阿尔弗雷德留在萨克森三个月,担任管制委员会的司令。他发布了一系列公告,试图将处于战后混乱的萨克森逐渐拉回正常的轨道。九月,他返回安格利亚述职并短暂休假。这次阿尔弗雷德首先去拜见了他的母亲。见面仅仅持续了十分钟便不欢而散,好在这并不能影响他的好心情。在萨克森,他终于找到了一件适合君特的礼物。
君特依然住在疗养院。据卫生大臣的汇报,除必要的康复治疗,他还定期接受心理咨询。著名心理学家约翰·金伯利对君特十分感兴趣,而君特也对金伯利的癔症研究有自己的看法。两人聊得很是投机,金伯利非常欣赏君特,认为他不但是个配合的观察对象,而且是他见过的最聪明的人之一。
一个礼拜三的下午,阿尔弗雷德驱车前往疗养院。树木葱茏,掩映着那栋古旧的小楼。君特的病房被重新修缮过:墙壁贴上了浅绿色的墙纸,窗前增加了一张书桌,几本书堆在桌上。兴许心理治疗起了作用,君特的状态与几个月前大相径庭。他坐在桌前,玩一支圆珠笔,他甚至在微笑,对阿尔弗雷德主动打招呼:“你好,殿下。”
“阿尔菲。”阿尔弗雷德惊讶于君特的变化,“……几个月不见了……”
他仔细打量面前的病人,很快就注意到,君特戴着那只手表,“修好了么?”
“没有。”君特放下圆珠笔,用右手食指摩挲表盘,“这只是个装饰品,我几乎不用手表看时间,所以……”
“房间里有个挂钟。”他努努嘴,淡色的嘴唇让阿尔弗雷德一阵莫名的心跳加速。为了掩饰,他赶忙对副官示意,“我给你带了——一套——”

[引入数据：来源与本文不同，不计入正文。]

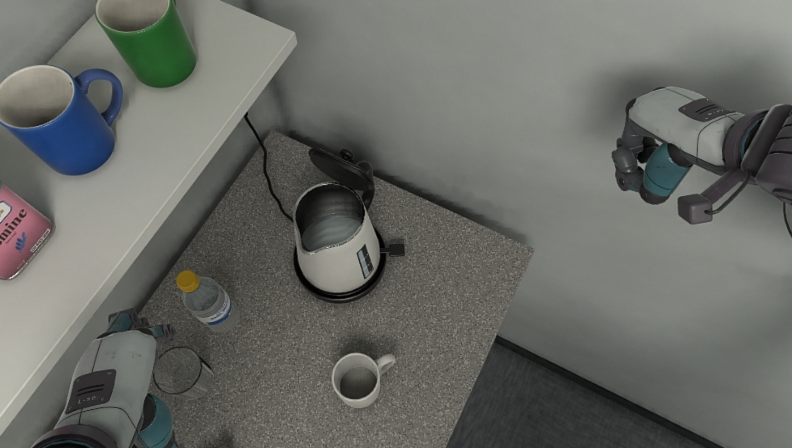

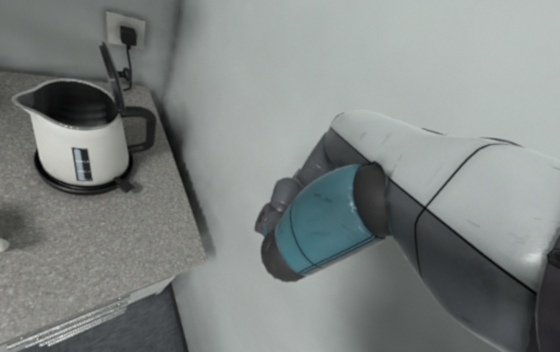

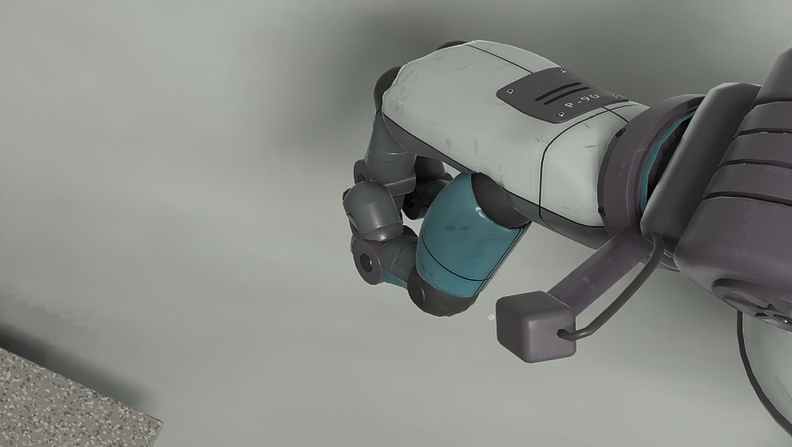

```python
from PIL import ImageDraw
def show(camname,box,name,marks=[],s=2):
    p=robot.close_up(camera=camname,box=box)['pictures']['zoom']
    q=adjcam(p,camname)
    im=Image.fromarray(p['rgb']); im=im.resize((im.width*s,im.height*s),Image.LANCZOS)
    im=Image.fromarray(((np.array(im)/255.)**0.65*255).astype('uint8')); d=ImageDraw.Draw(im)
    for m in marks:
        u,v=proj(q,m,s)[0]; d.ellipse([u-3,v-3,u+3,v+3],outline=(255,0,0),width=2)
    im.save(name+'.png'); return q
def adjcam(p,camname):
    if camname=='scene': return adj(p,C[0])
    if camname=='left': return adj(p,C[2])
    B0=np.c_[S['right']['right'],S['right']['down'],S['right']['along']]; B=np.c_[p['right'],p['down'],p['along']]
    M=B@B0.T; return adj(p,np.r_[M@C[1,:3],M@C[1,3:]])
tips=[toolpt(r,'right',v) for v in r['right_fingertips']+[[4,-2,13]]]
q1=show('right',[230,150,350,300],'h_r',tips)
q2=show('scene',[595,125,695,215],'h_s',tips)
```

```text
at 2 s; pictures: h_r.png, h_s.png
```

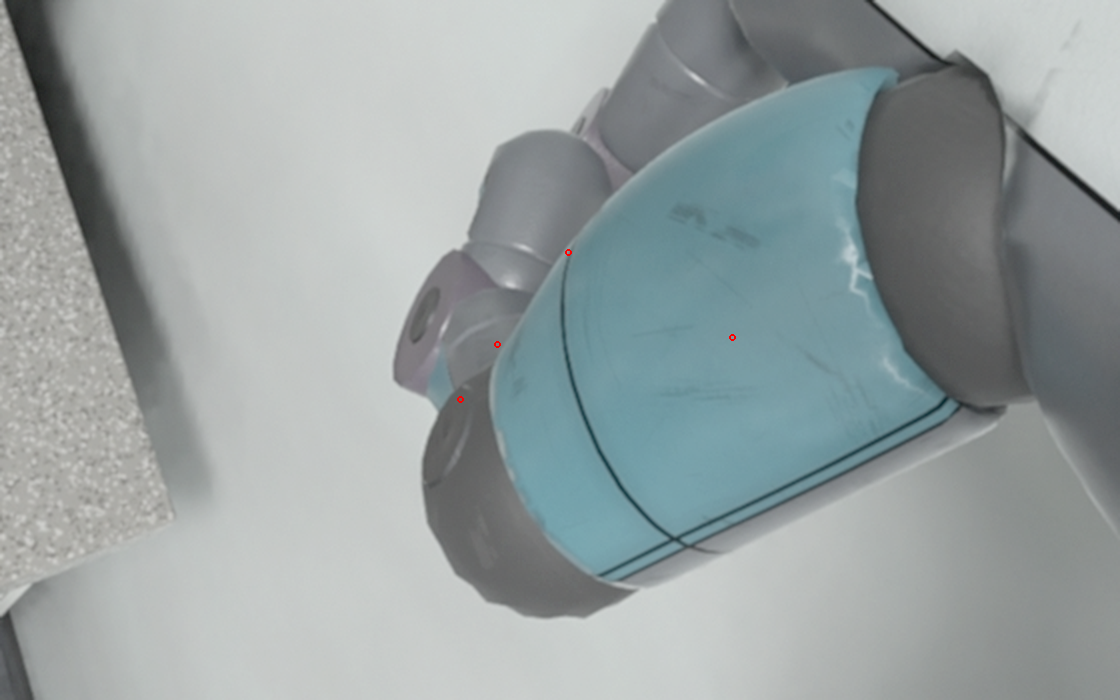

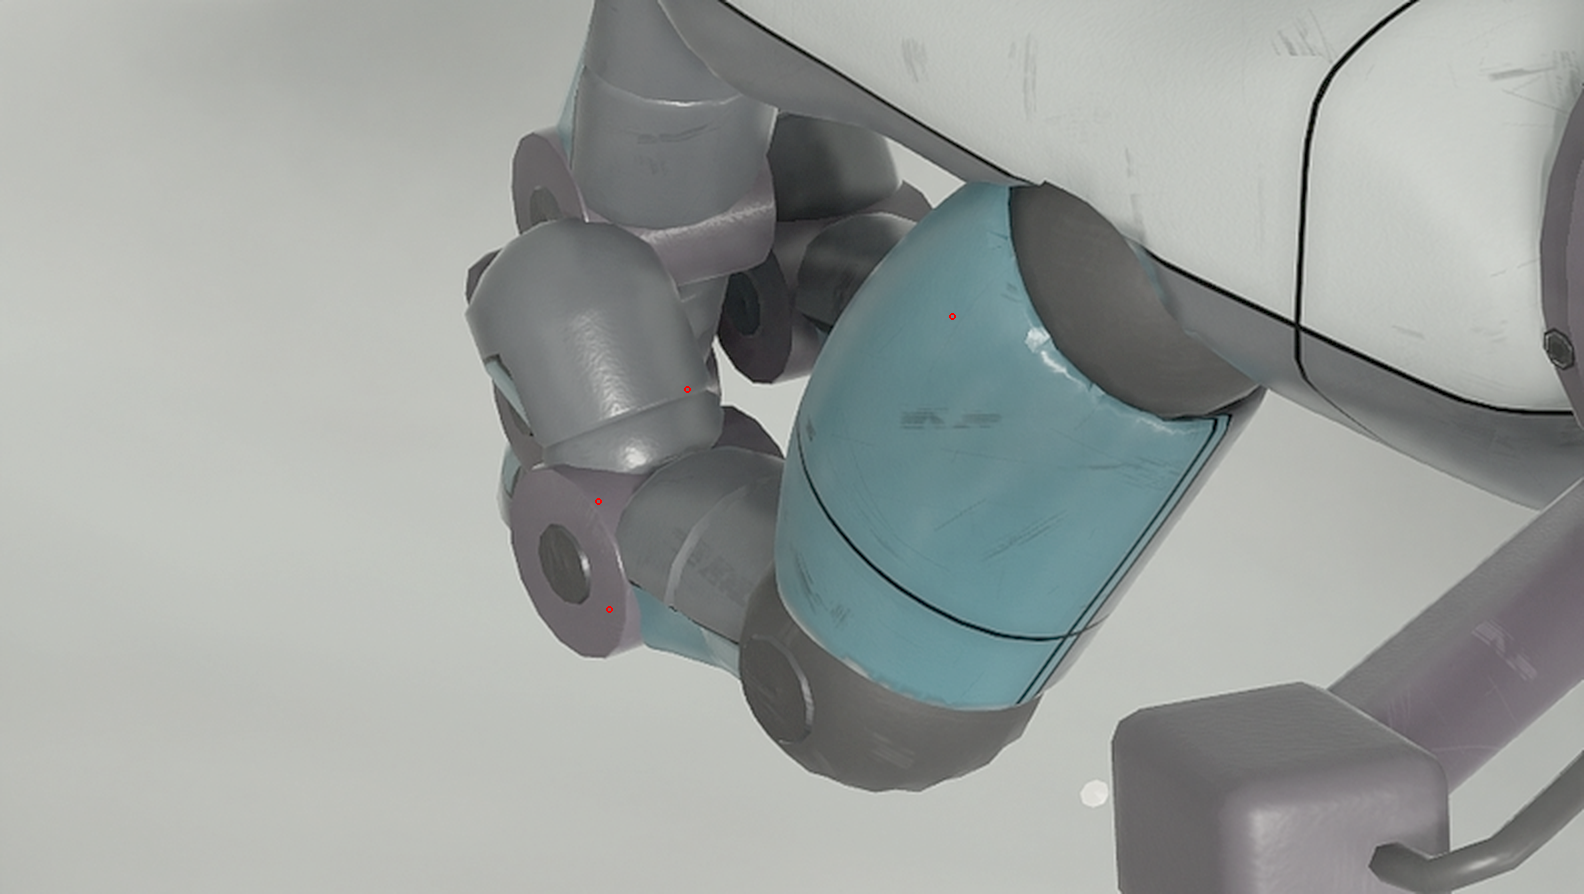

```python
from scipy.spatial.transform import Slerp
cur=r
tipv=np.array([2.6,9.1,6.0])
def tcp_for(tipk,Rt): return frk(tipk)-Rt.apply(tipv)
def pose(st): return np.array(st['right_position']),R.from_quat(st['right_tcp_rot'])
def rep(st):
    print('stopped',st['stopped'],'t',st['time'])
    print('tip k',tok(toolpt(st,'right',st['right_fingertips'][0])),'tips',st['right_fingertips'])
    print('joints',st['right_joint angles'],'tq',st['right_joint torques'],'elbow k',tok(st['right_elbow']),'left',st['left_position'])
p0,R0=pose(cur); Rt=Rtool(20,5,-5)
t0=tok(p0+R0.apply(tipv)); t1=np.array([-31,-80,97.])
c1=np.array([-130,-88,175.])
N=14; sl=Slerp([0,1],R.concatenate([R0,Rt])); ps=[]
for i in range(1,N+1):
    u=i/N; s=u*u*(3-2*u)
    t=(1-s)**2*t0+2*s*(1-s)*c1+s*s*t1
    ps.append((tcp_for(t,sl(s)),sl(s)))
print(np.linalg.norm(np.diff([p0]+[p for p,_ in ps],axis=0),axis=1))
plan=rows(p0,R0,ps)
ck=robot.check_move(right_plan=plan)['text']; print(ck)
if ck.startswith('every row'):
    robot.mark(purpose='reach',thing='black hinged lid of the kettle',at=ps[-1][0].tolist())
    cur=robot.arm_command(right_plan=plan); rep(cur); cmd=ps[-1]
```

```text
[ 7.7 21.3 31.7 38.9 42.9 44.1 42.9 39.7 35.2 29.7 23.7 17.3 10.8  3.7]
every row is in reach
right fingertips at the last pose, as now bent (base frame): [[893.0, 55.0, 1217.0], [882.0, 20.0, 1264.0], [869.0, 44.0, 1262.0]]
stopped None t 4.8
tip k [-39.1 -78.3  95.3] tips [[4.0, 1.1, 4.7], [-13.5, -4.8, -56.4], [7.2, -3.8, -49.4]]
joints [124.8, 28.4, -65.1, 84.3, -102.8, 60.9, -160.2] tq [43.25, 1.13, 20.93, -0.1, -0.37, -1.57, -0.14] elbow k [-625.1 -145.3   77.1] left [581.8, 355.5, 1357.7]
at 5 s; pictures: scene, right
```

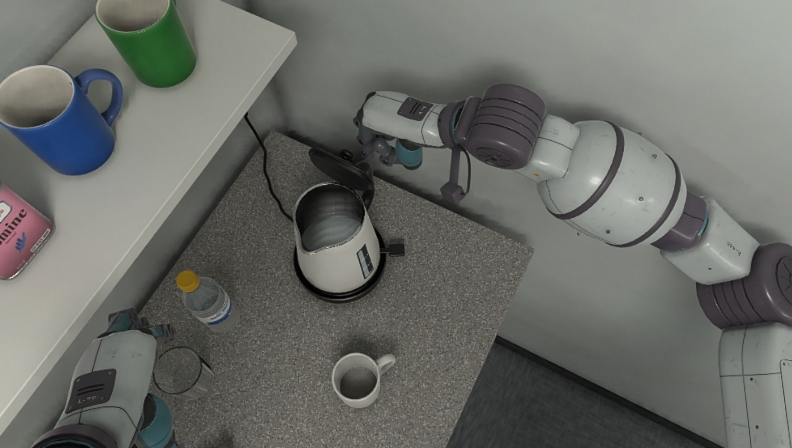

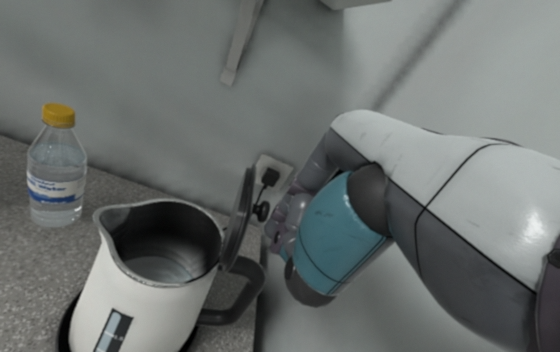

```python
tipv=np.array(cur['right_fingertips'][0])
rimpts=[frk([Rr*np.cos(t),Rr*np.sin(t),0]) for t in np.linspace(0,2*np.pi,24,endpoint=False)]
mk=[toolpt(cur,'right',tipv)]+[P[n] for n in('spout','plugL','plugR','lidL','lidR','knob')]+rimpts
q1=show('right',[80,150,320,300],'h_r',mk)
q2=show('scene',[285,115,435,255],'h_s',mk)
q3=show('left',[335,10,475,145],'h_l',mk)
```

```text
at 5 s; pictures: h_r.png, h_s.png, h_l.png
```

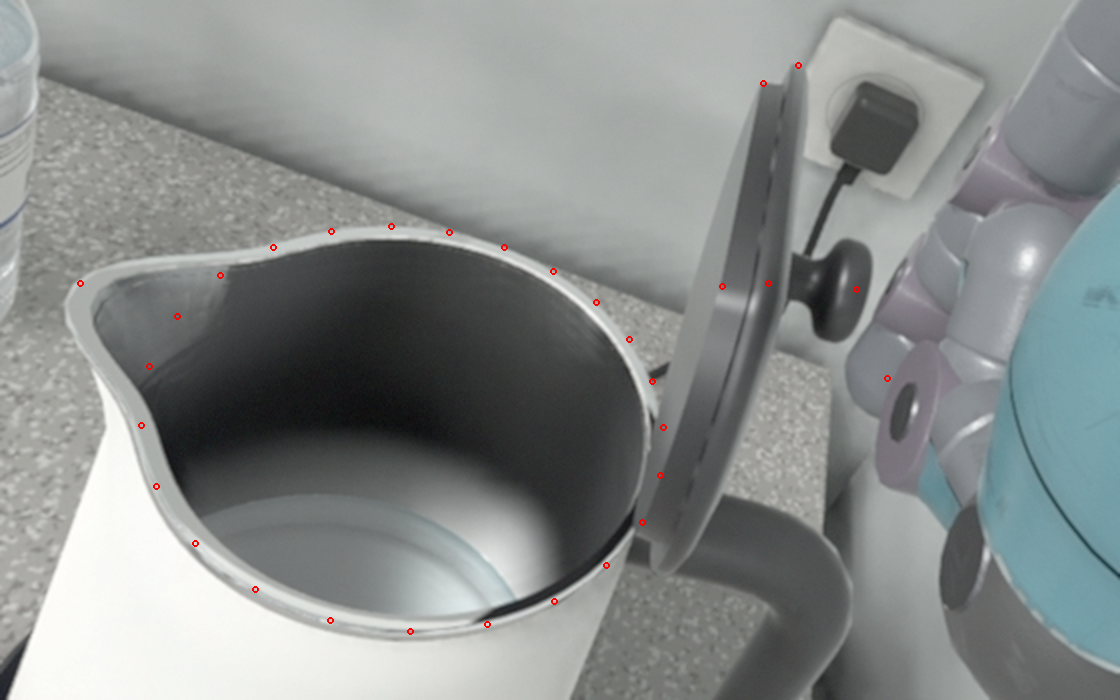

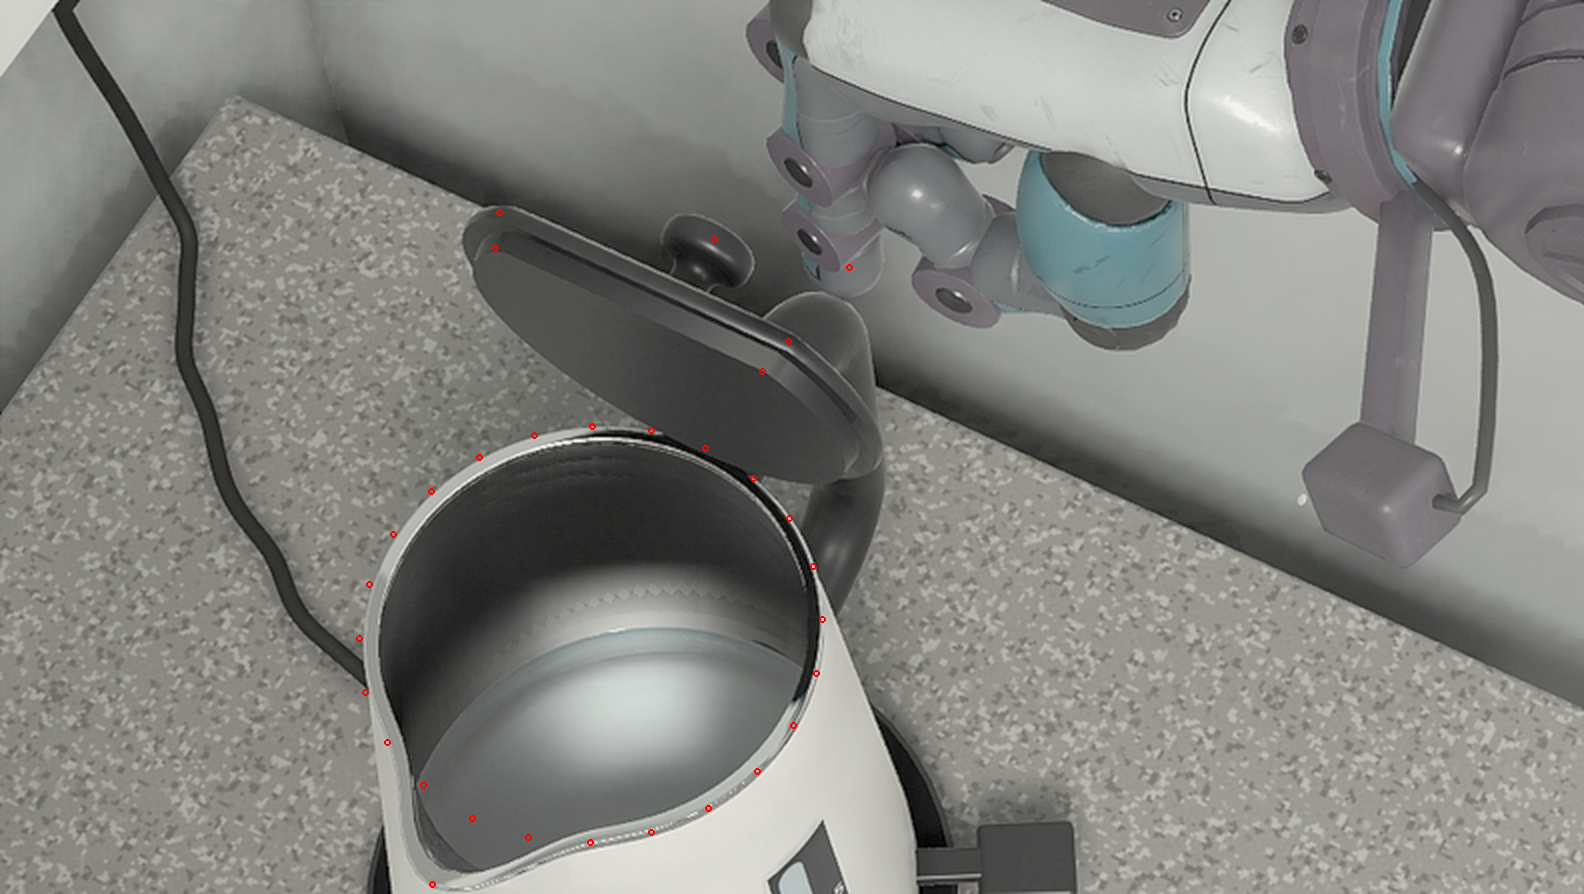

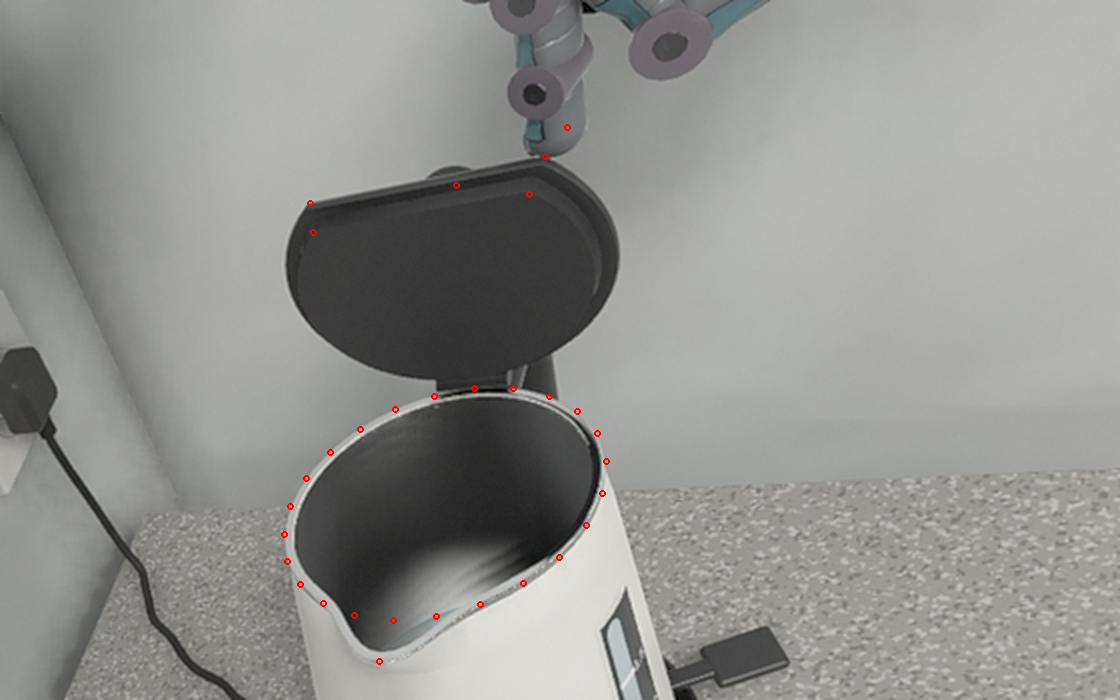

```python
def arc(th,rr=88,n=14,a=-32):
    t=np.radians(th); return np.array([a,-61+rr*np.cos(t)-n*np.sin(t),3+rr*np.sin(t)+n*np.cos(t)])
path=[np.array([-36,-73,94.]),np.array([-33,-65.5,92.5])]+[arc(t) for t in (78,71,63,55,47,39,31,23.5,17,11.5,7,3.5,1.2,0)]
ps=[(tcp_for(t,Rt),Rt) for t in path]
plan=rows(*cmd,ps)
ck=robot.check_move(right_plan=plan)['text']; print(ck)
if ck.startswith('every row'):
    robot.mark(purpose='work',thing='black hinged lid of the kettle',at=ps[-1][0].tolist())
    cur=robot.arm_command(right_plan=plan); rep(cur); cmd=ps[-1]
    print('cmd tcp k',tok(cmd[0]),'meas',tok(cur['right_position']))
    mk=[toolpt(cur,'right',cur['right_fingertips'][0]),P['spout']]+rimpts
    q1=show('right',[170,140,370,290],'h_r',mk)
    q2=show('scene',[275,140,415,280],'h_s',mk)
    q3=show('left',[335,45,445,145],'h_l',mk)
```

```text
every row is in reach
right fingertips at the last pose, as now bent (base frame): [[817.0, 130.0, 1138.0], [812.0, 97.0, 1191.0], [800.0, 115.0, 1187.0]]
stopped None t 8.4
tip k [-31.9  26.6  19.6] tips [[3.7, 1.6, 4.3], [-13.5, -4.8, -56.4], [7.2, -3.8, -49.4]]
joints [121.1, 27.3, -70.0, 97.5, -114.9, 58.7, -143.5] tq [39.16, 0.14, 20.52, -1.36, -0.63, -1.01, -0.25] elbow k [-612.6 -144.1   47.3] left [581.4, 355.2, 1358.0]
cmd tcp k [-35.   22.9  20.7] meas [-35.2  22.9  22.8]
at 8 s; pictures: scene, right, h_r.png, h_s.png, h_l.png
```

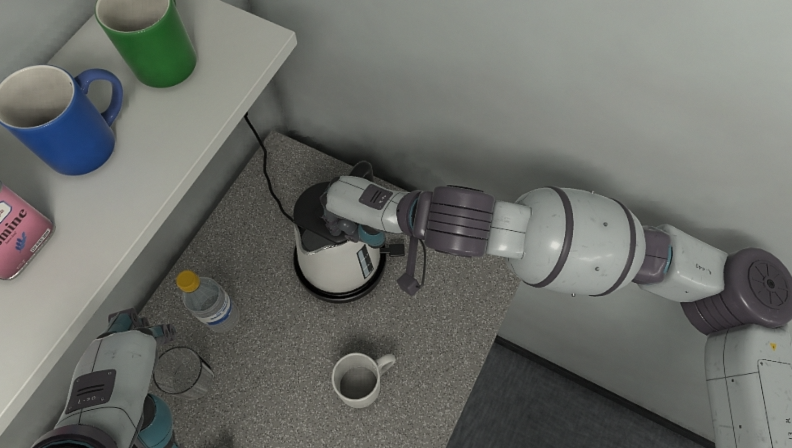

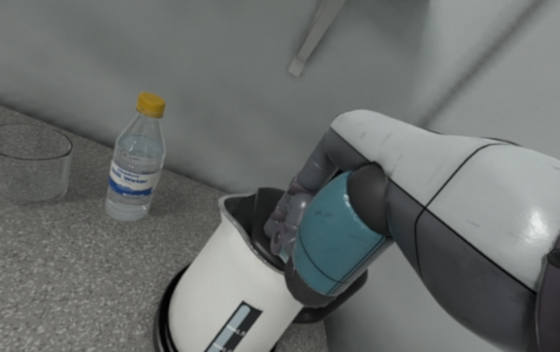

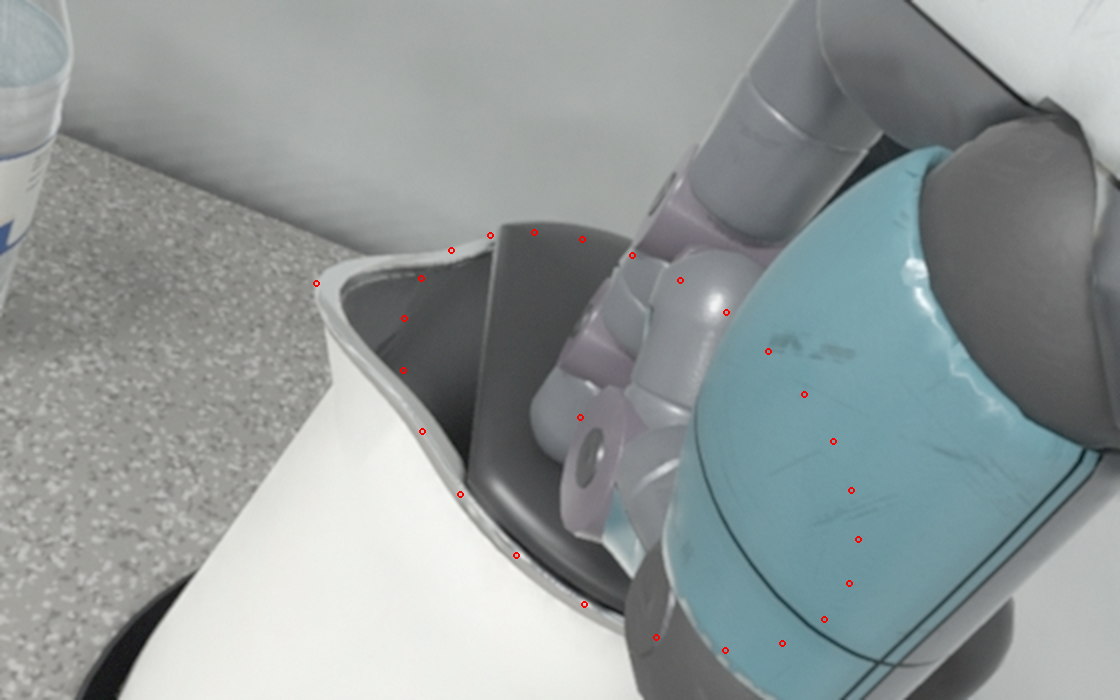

那是套高级军官的军装,田野灰色的毛呢料子,严格按照制式制作。这还是拜蒙塔古所赐的灵感,他一直嚷嚷要把萨克森的元帅军装拿去给他的猎犬做衣服。君特被发现时穿的是监狱的囚服,他的军服不知所踪。阿尔弗雷德特意让人去审问那个典狱长,典狱长发誓他没贪污过君特的东西,“他穿着衬衫……没有肩章……”那家伙结结巴巴地回忆,“普通的裤子……是维尔茨伯格元帅,我简直不敢相信自己的眼睛……”
秘密警察完全负责君特的审问和看押。典狱长拼命解释,其实他就是收收文件,做简单的文书工作,“没有特别允许,我都不能跟他讲话……一个字也不行。”
君特的监狱档案被秘密警察调走了,因为“上级”打算给他实施一项邪恶的手术。手术告知书倒是尚存,最下方签着两行字:第一行是“同意”,第二行则是君特的全名。字迹是君特的,字母微微朝左倾斜。那手术让阿尔弗雷德恶心,完全切除一个健康人的性腺,恐怕也只有马克西米安三世恐治下才能出这样的荒唐实验。
阿尔弗雷德打算找裁缝制作军装,不过一位师长报告他的士兵发现了一个很大的军用被服仓库,里面塞满了崭新的萨克森军服。阿尔弗雷德命人挑出两套军官的呢料制服,送去让施普雷最好的裁缝修改尺寸,一定要缝制八枚铜扣。裁缝表示无能为力——萨克森的军官会根据个人身材定制制服,绝不穿统一的尺码。施普雷尚存的裁缝谁也没有君特的尺码。阿尔弗雷德宁可处理这些琐碎问题也不愿理会堆在案头的各种文件,他精神百倍地下令寻找君特曾经的副官,没过多久便获知了一个惊人的消息。